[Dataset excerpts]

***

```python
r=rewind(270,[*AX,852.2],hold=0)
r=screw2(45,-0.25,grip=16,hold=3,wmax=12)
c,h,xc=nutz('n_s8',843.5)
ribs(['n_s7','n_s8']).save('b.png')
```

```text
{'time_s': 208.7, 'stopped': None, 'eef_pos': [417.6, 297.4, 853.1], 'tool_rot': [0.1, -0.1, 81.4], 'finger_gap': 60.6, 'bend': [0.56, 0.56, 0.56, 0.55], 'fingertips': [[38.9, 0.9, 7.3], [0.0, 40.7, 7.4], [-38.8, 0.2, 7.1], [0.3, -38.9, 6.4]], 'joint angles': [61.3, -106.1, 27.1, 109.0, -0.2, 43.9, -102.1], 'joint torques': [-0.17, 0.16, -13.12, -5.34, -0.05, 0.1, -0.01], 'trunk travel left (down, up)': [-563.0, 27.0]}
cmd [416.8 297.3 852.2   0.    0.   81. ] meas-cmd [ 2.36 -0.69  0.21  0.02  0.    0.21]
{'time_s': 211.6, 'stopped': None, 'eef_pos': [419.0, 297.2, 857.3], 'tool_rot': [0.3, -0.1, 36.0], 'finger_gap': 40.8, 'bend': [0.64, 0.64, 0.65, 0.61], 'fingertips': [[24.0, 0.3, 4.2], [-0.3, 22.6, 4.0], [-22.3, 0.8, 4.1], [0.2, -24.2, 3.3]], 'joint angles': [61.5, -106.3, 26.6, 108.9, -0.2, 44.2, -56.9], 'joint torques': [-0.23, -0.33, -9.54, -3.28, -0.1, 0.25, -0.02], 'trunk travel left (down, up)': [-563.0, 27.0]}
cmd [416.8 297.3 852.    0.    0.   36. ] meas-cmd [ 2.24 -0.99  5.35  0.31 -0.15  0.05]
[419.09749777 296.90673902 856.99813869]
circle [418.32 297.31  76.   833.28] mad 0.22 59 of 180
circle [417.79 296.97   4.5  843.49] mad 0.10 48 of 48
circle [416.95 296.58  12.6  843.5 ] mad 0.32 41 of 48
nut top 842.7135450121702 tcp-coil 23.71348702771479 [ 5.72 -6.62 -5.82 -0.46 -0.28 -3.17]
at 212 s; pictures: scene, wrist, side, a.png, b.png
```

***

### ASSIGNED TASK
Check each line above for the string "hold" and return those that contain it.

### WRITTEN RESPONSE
r=rewind(270,[*AX,852.2],hold=0)
r=screw2(45,-0.25,grip=16,hold=3,wmax=12)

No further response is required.